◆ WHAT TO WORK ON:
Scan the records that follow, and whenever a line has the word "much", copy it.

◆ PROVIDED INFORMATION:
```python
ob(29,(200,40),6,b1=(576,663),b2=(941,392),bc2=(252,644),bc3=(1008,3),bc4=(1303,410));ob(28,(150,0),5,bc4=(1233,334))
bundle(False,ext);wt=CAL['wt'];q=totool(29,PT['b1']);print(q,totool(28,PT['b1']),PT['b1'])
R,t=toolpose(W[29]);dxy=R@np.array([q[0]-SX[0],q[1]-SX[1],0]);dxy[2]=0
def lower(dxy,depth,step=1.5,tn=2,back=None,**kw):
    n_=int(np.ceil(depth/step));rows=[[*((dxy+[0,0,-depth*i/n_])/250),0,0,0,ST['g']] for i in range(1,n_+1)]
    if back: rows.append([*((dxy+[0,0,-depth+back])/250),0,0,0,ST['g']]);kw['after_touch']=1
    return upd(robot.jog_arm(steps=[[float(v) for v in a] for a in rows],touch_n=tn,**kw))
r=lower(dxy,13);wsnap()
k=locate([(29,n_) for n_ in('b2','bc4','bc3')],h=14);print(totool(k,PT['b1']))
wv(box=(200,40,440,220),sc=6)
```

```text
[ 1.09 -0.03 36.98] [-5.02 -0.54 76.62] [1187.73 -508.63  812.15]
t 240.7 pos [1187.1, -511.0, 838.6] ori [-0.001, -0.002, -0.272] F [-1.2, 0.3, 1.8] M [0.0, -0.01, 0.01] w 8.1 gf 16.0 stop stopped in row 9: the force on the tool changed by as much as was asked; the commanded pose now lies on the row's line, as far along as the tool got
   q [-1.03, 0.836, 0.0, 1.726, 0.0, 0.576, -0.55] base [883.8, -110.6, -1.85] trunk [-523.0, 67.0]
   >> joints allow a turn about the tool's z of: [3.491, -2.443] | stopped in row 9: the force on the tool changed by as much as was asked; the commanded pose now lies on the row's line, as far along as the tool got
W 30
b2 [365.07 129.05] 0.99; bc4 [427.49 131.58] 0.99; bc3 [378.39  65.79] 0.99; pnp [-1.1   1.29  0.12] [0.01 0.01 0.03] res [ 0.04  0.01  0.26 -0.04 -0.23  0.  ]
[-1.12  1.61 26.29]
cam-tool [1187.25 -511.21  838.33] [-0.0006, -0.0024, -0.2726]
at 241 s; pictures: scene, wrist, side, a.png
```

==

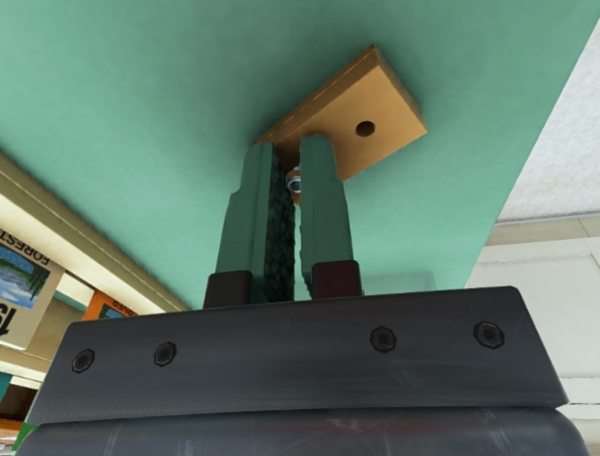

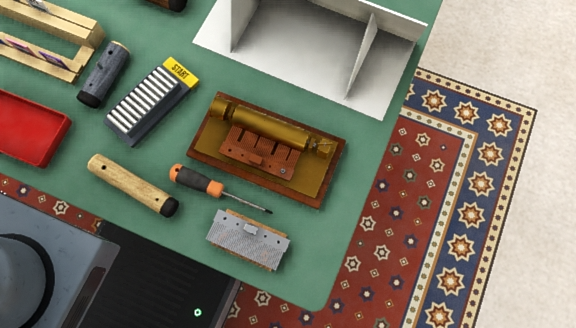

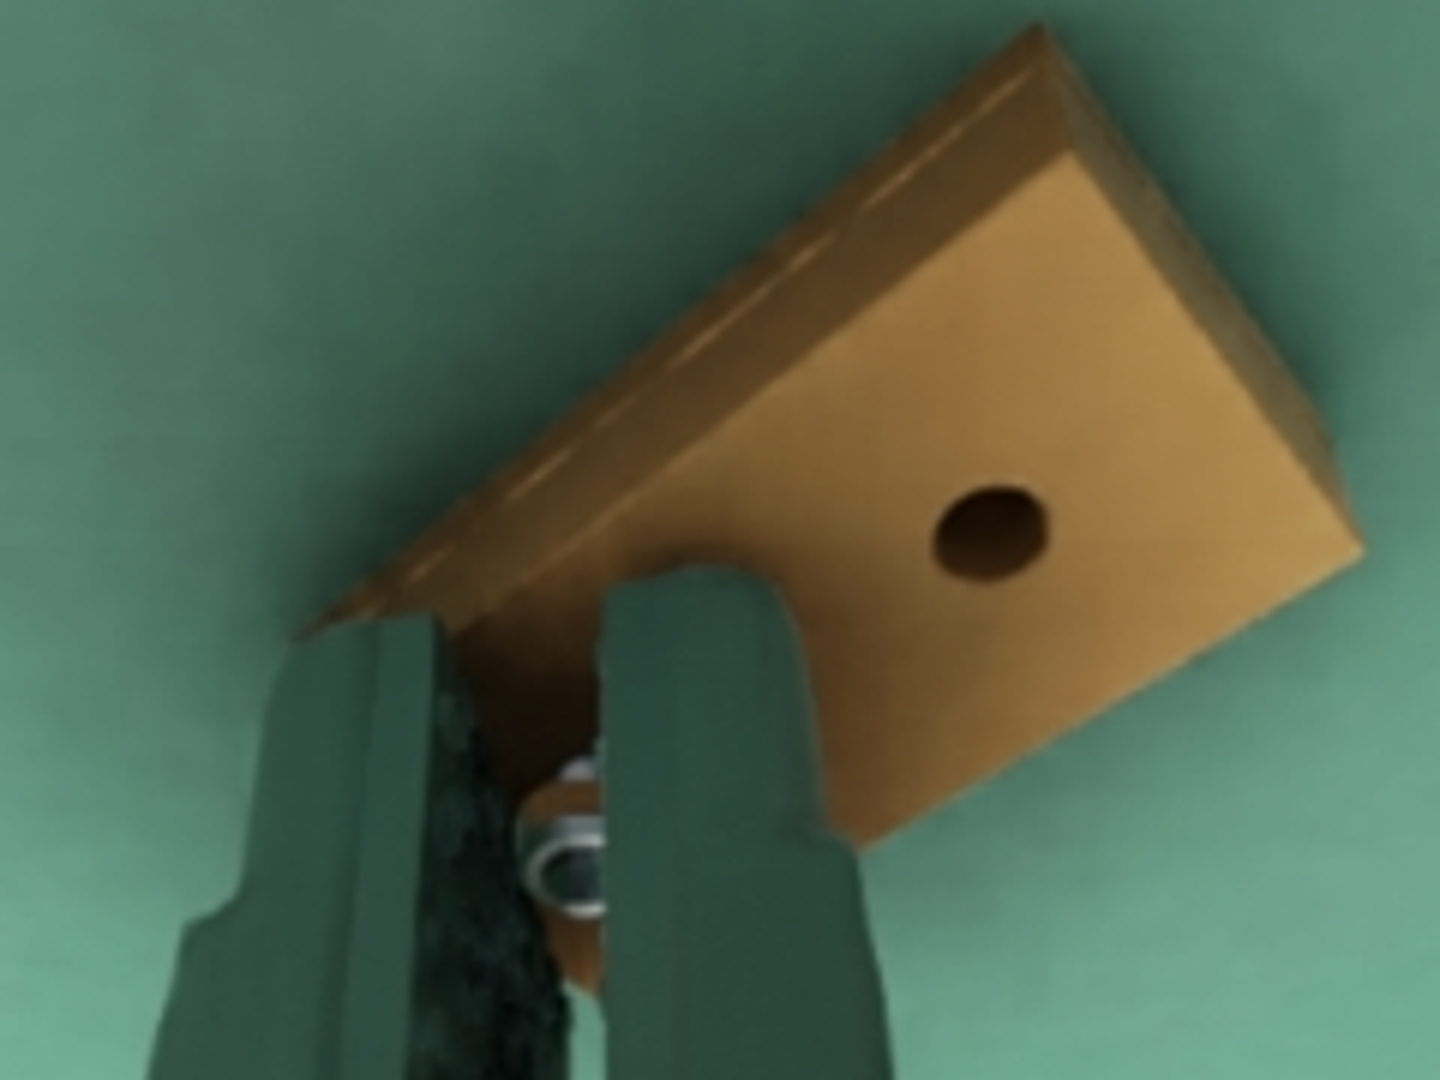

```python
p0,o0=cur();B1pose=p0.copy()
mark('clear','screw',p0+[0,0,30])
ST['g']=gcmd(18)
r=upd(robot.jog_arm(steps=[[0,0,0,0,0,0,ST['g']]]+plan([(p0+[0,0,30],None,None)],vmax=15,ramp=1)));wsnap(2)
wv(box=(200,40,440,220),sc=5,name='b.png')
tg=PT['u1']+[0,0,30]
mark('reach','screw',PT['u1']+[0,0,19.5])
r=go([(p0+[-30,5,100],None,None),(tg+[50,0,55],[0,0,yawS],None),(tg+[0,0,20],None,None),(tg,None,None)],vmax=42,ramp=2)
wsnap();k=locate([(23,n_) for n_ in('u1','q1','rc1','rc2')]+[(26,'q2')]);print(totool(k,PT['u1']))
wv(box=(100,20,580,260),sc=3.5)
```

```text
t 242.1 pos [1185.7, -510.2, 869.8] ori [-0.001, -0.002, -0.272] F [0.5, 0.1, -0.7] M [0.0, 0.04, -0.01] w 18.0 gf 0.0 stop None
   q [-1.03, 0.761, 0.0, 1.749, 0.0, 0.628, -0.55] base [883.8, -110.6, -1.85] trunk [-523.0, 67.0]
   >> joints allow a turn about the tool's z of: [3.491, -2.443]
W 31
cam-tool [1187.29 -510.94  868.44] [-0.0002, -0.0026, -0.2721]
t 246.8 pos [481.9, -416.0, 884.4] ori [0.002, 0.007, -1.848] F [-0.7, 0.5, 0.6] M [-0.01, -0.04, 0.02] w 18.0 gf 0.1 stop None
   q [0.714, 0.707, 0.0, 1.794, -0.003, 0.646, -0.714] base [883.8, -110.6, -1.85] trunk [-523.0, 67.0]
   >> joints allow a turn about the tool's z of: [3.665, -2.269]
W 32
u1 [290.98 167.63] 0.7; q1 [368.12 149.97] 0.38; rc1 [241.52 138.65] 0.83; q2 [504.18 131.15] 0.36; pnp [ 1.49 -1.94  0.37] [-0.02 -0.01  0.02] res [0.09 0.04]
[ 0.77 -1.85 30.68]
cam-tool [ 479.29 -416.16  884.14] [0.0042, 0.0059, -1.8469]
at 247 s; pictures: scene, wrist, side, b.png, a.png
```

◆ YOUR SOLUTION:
t 240.7 pos [1187.1, -511.0, 838.6] ori [-0.001, -0.002, -0.272] F [-1.2, 0.3, 1.8] M [0.0, -0.01, 0.01] w 8.1 gf 16.0 stop stopped in row 9: the force on the tool changed by as much as was asked; the commanded pose now lies on the row's line, as far along as the tool got
   >> joints allow a turn about the tool's z of: [3.491, -2.443] | stopped in row 9: the force on the tool changed by as much as was asked; the commanded pose now lies on the row's line, as far along as the tool got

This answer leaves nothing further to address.